I’ll be finishing my Ph.D. in Statistics this winter, with my research focused on bioinformatics for microbial ecology, and I will be starting a post-doc in a microbiology lab after defending. I am quite fortunate because it’s a strong group with a great track record and I’ve enjoyed all my interactions with the PI so far. I’m a bit nervous though because I have not taken a single biology class since 9th grade. And while I’ve naturally learned a lot in the course of my research, it’s been mostly self-directed reading with a lot coming from Wikipedia. (Actually, I’ve arguably learned more biology from TWiM than anywhere else, so a big thank you to you folks.)
I was clear about this when I interviewed though, and I’m definitely comfortable with biological sequence data and programming so I shouldn’t be totally lost. But it’s still an open question to me what minimum level of basic training is needed to be able to hang with 15 microbiology PhDs. So I’m wondering: what advice would you have for a someone in my situation? What are the most important things to be familiar with before starting?
Thanks for reading this and for everything you do in putting these podcasts together. I really enjoy them.
Regards,
Mike N.
Meika writes:
Dear Twimmsters,
I have had this letter on my mind for a while, but I apparently cannot get pen to paper as quickly as I want.
I am a horse trainier and avid listener to ALL episodes of twiv, twim and twip. You help me remember my past scientific life, even as I am immersed in farm life. As non-sequeteur as it seems, the copper revolution has even infiltrated the horse world.
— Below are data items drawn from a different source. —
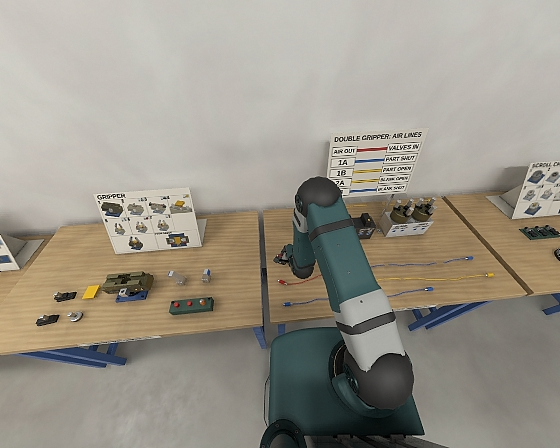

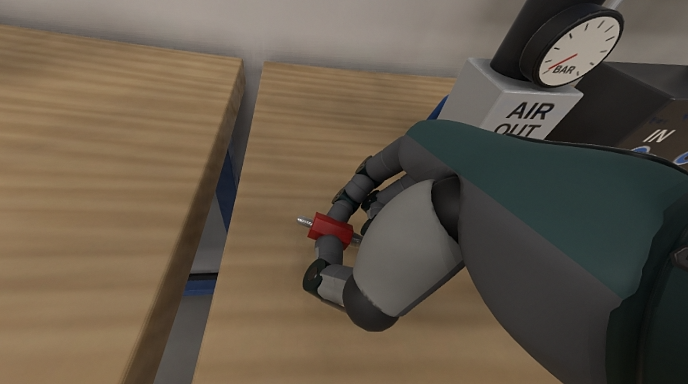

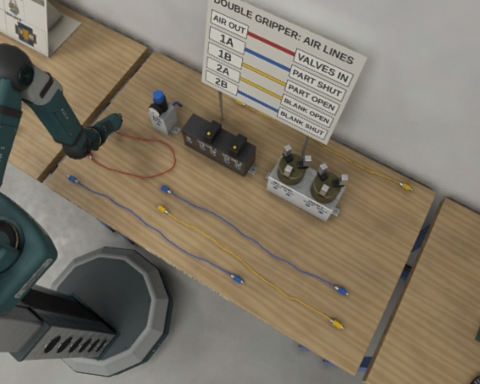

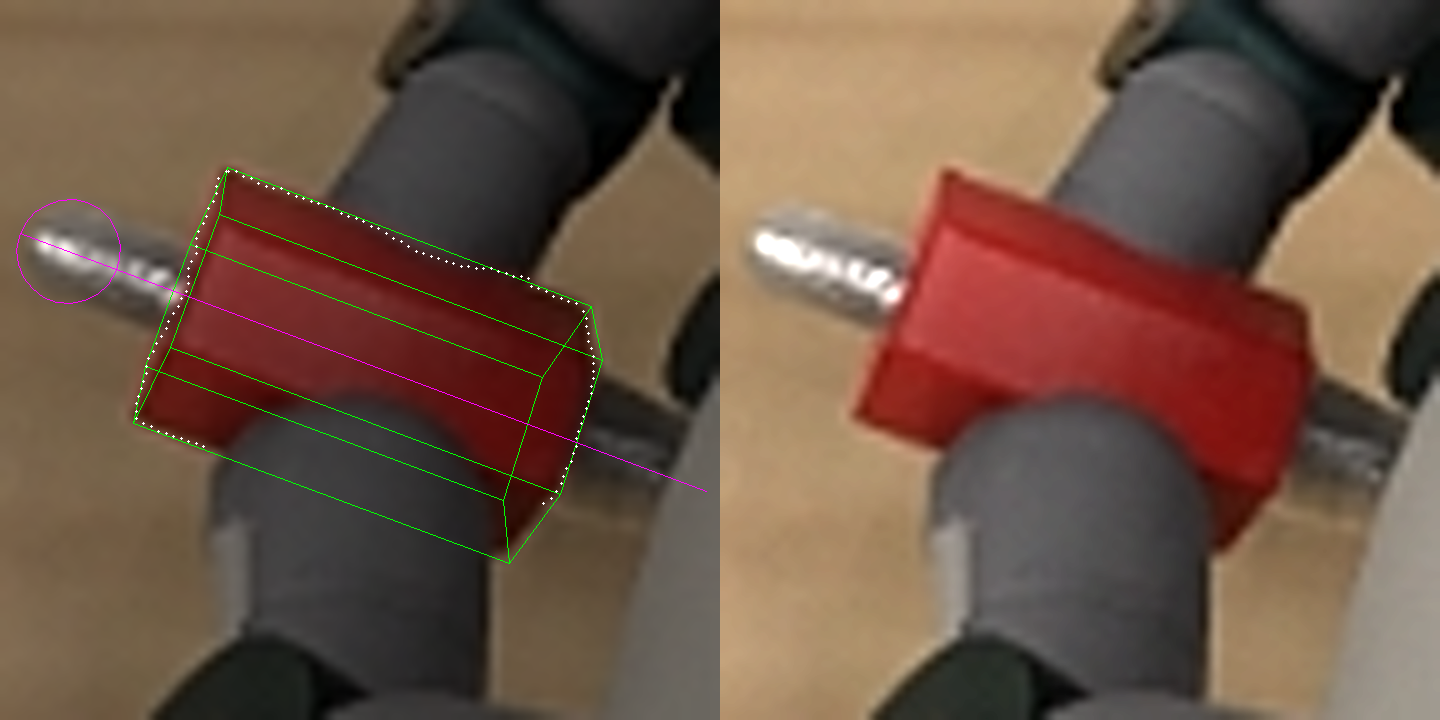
Horses step in all kinds of crap, literally. Horse owners battle foot health all the time, and people have fretted for millennia about this little horseshoe problem because you know the age-old saying: “for want of a foot the war was lost”.
Anaerobic bacteria can wreak havoc on the quality of the hooves and cause things like thrush and white line disease. In the last year, farriers (the name for the professionals who not only nail shoes on my horses’ hooves, but they help keep a balanced hoof to keep the horse sound) they have started to use copper coated nails. Here is a photo of them:
It was a bizarre meeting of the interests of my life to see copper anti-microbial technology hit the horse shoeing world.
As ever, thanks for keeping my science alive, even though I am a farmer.